対人関係に不安がある人にとって、通信制大学のこのメリットは非常に大きいでしょう。
地理的・学力的制約がユルイ
通信制大学は、全国どこに住んでいても受講が可能です。
地理的な制約がなく、地方に住んでいる人や海外に住んでいる人でも、希望する大学に通うことができます。
さらに、多くの通信制大学では、入学試験がなく書類選考のみで入学できるため、学力に自信がない人でも安心して入学することができます。
全国に名の知れた有名大学が通信制課程で学生を応募していることもあります。通学制ではとても入学できないような大学でも、通信制課程なら書類選考をパスできる可能性はあります。
例えば慶応義塾大学にも通信制課程があります。
www.tsushin.keio.ac.jp
家庭の事情で下宿ができず、憧れの大学に入学できなかったという人は通信制課程がないかどうか調べてみるのも良いですね。

意志が弱いと挫折しやすい
通信制大学のデメリットの一つは、自分で学習計画を立て、自主的に勉強を進める必要がある点です。
自分のペースで学べるというメリットがある一方で、逆にその自由さが足を引っ張り、「今日は休もう」と学習を後回しにしてしまうことも多々あります。
同級生や先生の目もないため、サボりから抜けるきっかけがなかなかつかめないのが恐ろしいところ。
意志が弱いと挫折してしまう可能性が高いため、自己管理能力が求められます。
人間関係の構築が難しい
通信制大学では、人間関係を築く機会が限られています。
通学制の大学では、キャンパスでの交流やサークル活動を通じて友人を作ることができますが、通信制大学ではそのような機会が少ないのがデメリットです。
煩わしい人間関係に悩まされなくてラッキーと思う人もいる一方で、友達を作るのが難しく寂しいと感じる人もいるかもしれません。
とはいえ、学友会(各地方で行われている通信制大学生の自治組織)やSNSなどオンラインのコミュニティを活用することで、人脈を広げることも可能です。
またスクーリングに積極的に参加すると話し相手を見つけやすいですよ。
就職サポートが不十分なときも
通信制大学は、就職サポートが通学制の大学と比べて弱い傾向にあります。
特に、高校から直接通信制大学に進学した若者にとっては、就職活動のサポートが十分でないと感じることが多いかもしれません。

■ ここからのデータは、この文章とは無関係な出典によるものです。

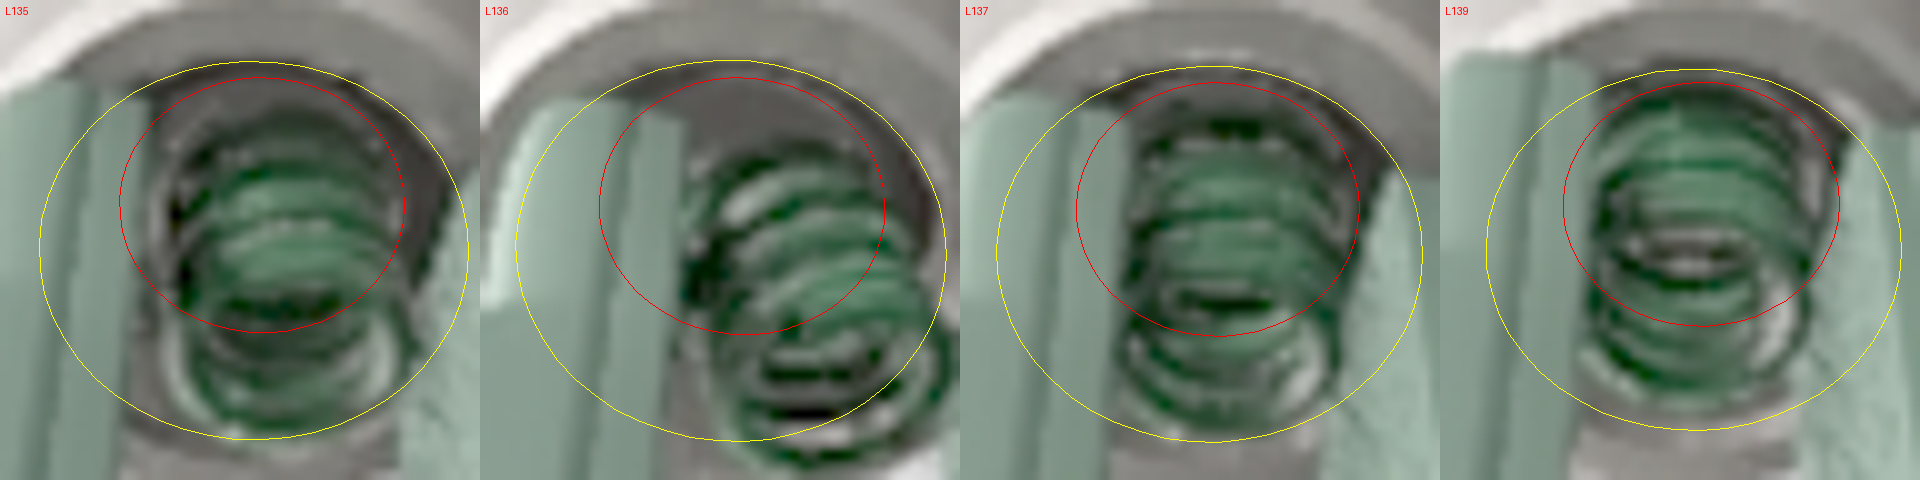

既に仕事を持っている社会人向けのサポートが主流であるため、新卒での就職を目指す人には不向きな点もあります。
しかし、通信制大学の中には就職サポートを売りにしている大学もあります。大学卒業後に就職を考えている人は、入学前の段階から就職サポートが充実しているかどうかを意識してください。
実習や資格取得に時間がかかる
資格取得を目指す場合、通信制大学では実習が必須となることがあります。
通学制の大学では付属の施設でまとめて実習が行えることもありますが、通信制大学では基本自分で実習先を探さなければならないと考えてください。

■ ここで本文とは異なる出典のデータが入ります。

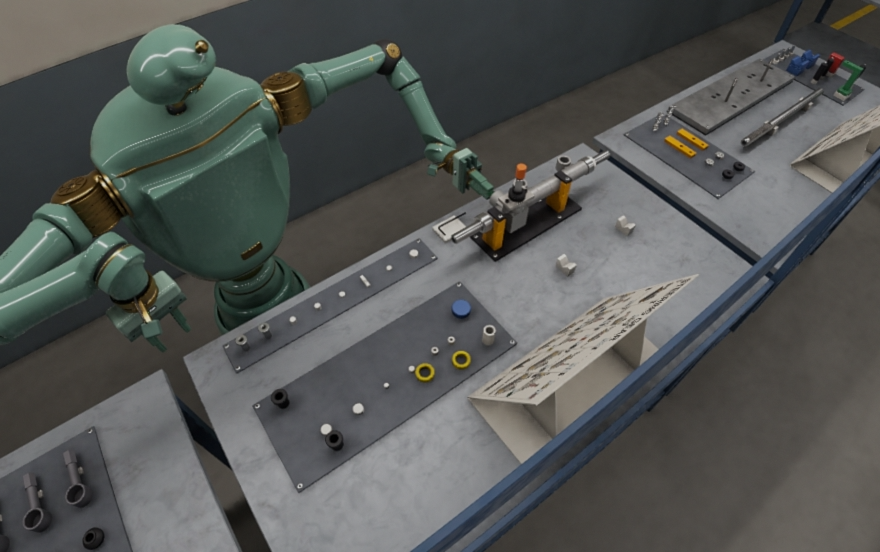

実習先への打診、申し込みなどを自分で行わなければならず、また単身で実習先に出向く覚悟も必要です。場合によっては実習先を見つけるのに苦労する場合もあります。
できれば入学前に実習先のあたりはつけておきたいもの。出身校の元担任の先生などにそれとなく実習申し込みが可能か聞いてみるのも手ですよ。

通信制大学に向いている人の特徴をまとめました。
自己管理ができる人
通信制大学に向いている人の特徴として、まず挙げられるのは自己管理能力が高いことです。
自由な時間に学べるというメリットを活かすためには、自分で学習計画を立て、それに従って学習を進める意志が必要です。
夏休みの宿題を早めに済ませていた、提出物は数日前に出す習慣が身についているなら、通信制大学に向いている人といえるでしょう。
働きながら学びたい人
通信制大学は、働きながら学位や資格を取得したい社会人に非常に向いています。
通学の必要がなく、仕事と学業の両立が可能な点が大きなメリットです。
さらに、忙しい日常の中でもすきま時間に学べるため、まとまった時間は確保できなくとも学習意欲の高い人にとっては理想的な選択肢です。
人間関係に悩みたくない人
人間関係にストレスを感じやすかったり、他人と頻繁に会うことが苦手なら、通信制大学に向いている人と言えるでしょう。
学習に集中でき他人との煩わしい関わりを避けられる点が、通信制大学の大きなメリットです。
自分のペースで落ち着いて勉強したいなら、通信制大学は良い選択肢だと思います。
地理的に制約がある人
通信制大学は、全国どこからでも学べるため、地理的な制約がある人に向いています。
特に地方に住んでいる人や、海外に住んでいる人にとって、通学の負担がない通信制大学は非常に便利な選択肢です。
通信制大学には遠方からでも自宅で学べる環境が整っているため、アクセスに困ることはありません。
ただし、学校によってはスクーリングやテストで一部通学が必要なことがあります。最近ではオンラインで完結する通信制大学も増えていますが、どのぐらい・どこに通学が必要かは事前調査しておきましょう。

最後に、通信制大学に入ってから後悔しないためのポイントを紹介します。
学習目的を明確にする
通信制大学に入学する際には、何を学びたいのか、なぜ学ぶのかといった明確な目的を持つことが重要です。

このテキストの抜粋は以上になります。